By Therezia Cooper & Tom Anderson
The Beit Hanoun (Erez) crossing is the only crossing for people who want to go directly from Gaza into the 1948 borders of Israel. People wishing to cross must apply for a permit and only a small number of permits are granted. Privileged people such as foreign journalists (who are not overly critical of Israel), NGO workers, business people and politicians are often granted permits. Other people have to go through the Rafah crossing from southern Gaza into Egypt.
The Beit Hanoun crossing is subject to frequent closures by the Israeli authorities. The terminal has been closed since the kidnapping of three Israeli teenagers in the West Bank on 12 June. This closure amounts to an act of collective punuishment against everyone in Gaza by the Israeli state.
The crossing is also the only way for hundreds of sick patients to obtain treatment.
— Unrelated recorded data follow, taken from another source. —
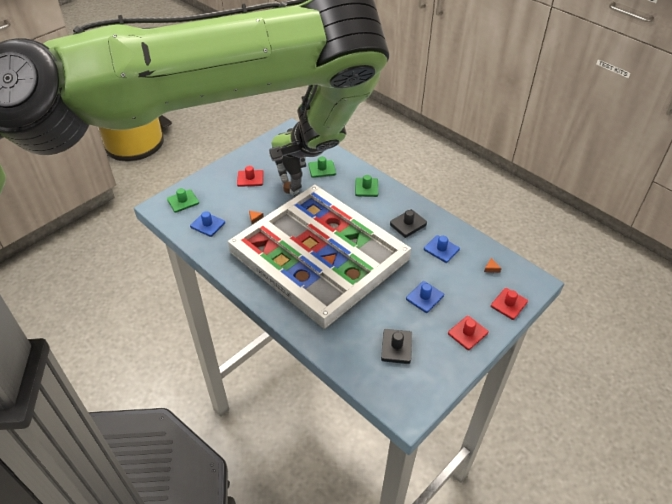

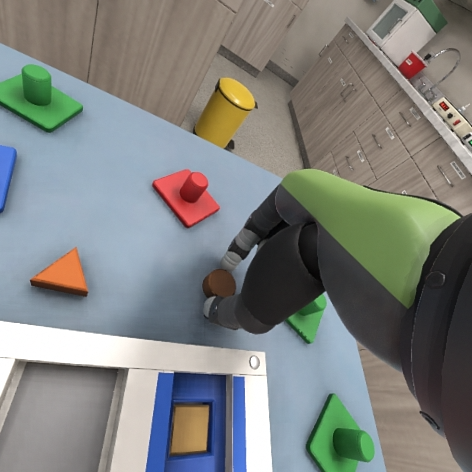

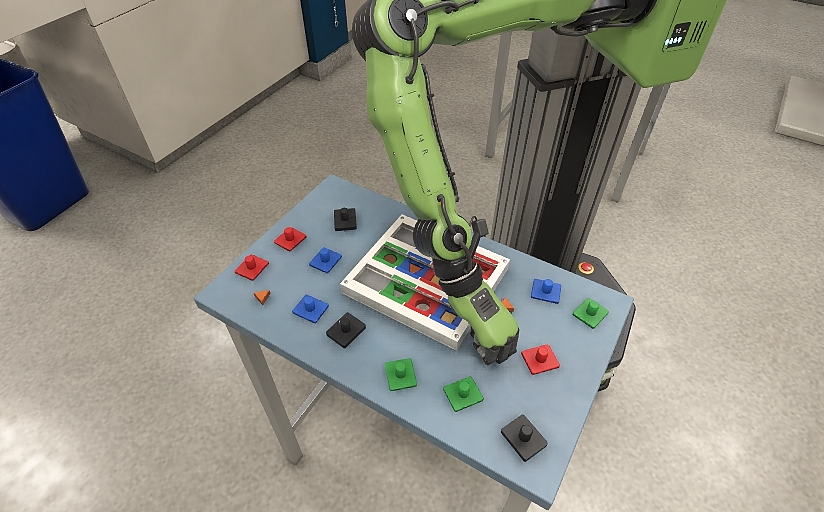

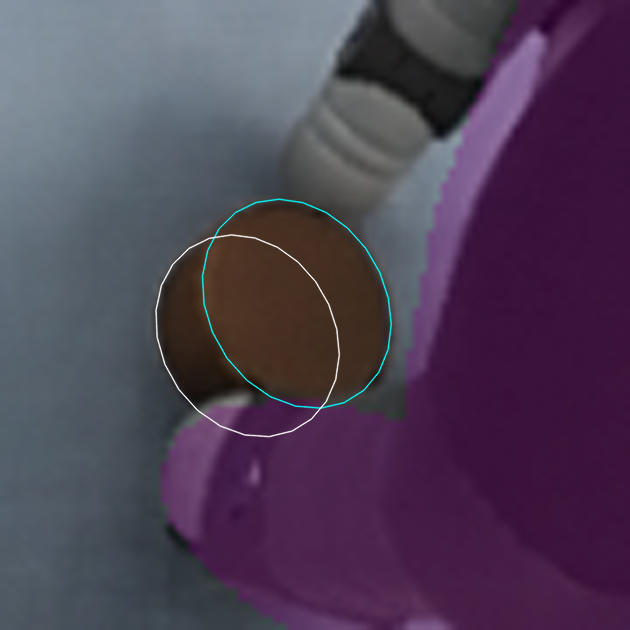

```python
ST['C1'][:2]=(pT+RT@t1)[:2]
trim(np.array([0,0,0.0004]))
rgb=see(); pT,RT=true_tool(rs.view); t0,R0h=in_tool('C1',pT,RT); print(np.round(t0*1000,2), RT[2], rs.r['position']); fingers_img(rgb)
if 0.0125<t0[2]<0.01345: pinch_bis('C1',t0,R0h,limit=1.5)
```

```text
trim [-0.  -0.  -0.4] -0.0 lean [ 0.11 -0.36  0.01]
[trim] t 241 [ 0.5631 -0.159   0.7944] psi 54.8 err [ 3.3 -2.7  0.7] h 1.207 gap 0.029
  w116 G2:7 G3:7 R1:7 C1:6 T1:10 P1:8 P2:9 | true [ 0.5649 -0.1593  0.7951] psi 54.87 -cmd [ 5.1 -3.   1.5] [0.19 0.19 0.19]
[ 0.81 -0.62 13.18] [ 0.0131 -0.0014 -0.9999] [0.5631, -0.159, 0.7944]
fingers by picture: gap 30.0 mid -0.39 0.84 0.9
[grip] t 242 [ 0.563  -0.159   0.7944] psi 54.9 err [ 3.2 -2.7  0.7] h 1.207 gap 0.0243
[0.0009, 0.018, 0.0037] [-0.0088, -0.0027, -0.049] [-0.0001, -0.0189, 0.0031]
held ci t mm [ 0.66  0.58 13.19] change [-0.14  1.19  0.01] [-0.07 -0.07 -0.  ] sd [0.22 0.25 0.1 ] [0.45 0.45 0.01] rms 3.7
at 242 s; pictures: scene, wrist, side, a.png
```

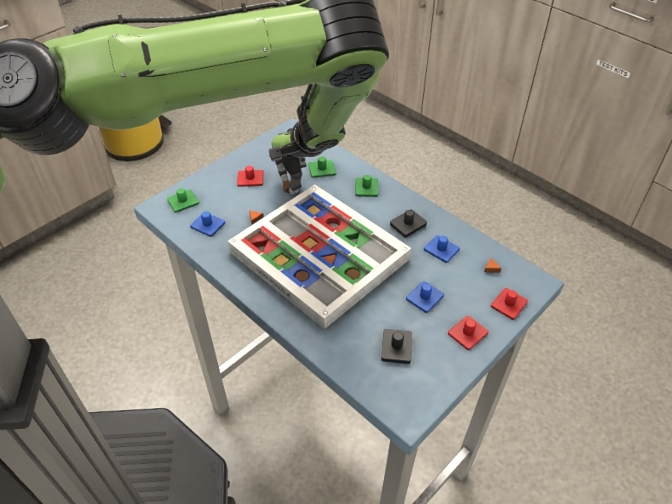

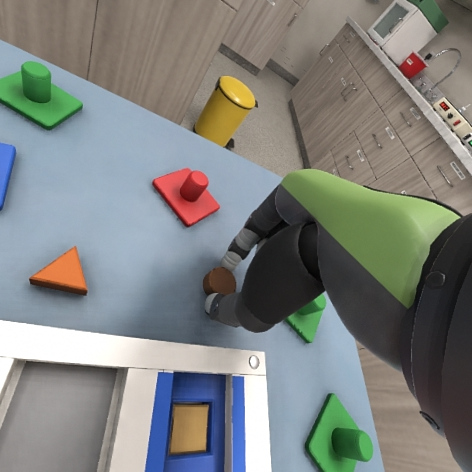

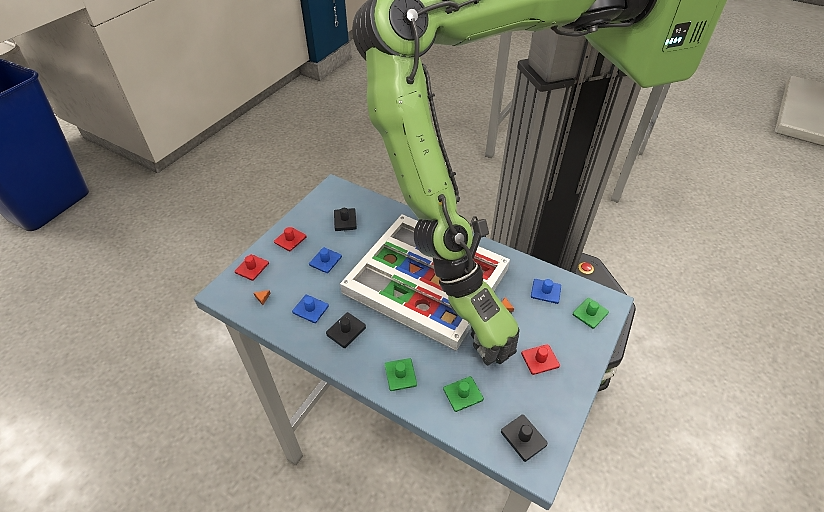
Israeli military attacks have destroyed vital services in Gaza, while the Israeli siege has prevented life saving equipment from reaching services in the Strip. See Corporate Watch’s recent briefing, Besieging health services in Gaza: a profitable business, to find out more about the effects of the siege on health in Gaza.
Corporate Watch did not apply for permission to cross through the Beit Hanoun crossing as we didn’t think that it would be granted. However, we did ask an NGO worker who was crossing to take a look at the equipment used in the terminal. The NGO worker, who wished to remain anonymous, told us:
“Coming from Israel, you first go through a private Israeli security firm check where your permit number is confirmed so that you can enter the terminal, then in the terminal you go through another Israeli security ‘border patrol’ check. Once through that you go on a long walk to the Palestinian Authority checkpoint where you’re registered, then you get into a taxi and drive just a minute to the Hamas checkpoint where another permit by the local government is checked. That’s the process for getting into Gaza.”
He told us “I saw the machine’s makes: ProVision on the full body scans, Garrett on the metal detectors.
Garrett are a US-based security equipment supplier. In 2013 Corporate Watch reported that Garrett scanning equipment was being used by the police in the occupied West Bank. Garrett equipment is used by HM Court ‘Service’ in the UK. In our view, BDS campaigners should pressure HMCS to end its contract with Garrett because of its supply of security equipment used to enforce the unlawful siege of Gaza.
Corporate Watch contacted Garrett with a list of questions about the use of its equipment at the Beit Hanoun crossing but received no reply.
The ProVision scanners are manufactured by L-3. L-3 is a provider of military and security products and services. According to Who Profits it supplied body scanners to the Beit Hanoun terminal via Hashmira Israel, a security company owned by British-Danish company G4S.